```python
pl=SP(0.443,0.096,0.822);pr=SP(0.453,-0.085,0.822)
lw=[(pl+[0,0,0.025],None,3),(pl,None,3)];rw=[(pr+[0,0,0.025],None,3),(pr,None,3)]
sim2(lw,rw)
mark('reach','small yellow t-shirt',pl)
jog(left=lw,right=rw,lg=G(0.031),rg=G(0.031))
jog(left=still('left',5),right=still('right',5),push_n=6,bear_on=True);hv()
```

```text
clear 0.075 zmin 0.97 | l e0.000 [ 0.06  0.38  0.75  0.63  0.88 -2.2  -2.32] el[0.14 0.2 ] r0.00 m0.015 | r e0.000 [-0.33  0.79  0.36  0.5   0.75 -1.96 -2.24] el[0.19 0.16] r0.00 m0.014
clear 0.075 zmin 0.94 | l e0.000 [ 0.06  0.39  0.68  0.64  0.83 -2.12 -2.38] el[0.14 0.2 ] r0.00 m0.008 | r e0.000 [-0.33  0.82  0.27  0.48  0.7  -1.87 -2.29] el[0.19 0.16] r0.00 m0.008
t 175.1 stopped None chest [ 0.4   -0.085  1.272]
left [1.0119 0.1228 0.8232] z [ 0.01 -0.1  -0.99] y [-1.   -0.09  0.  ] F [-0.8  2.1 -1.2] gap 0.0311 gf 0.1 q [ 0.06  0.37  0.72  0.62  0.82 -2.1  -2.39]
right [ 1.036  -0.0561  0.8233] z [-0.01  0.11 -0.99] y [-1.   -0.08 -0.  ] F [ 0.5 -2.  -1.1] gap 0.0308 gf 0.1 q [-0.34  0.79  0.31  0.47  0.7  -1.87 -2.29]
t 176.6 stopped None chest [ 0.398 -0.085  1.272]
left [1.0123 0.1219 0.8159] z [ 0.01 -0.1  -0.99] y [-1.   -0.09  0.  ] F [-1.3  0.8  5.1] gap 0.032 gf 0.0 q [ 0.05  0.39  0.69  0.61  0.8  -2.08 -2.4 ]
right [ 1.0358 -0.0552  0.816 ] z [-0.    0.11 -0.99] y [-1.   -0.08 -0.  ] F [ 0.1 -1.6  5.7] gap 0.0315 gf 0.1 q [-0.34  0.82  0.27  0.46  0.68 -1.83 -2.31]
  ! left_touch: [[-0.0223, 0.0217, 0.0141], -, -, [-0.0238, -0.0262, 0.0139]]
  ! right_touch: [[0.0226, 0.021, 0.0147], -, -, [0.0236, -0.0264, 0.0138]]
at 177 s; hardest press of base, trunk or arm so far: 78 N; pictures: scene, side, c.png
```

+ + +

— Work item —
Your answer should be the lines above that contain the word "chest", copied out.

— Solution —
t 175.1 stopped None chest [ 0.4   -0.085  1.272]
t 176.6 stopped None chest [ 0.398 -0.085  1.272]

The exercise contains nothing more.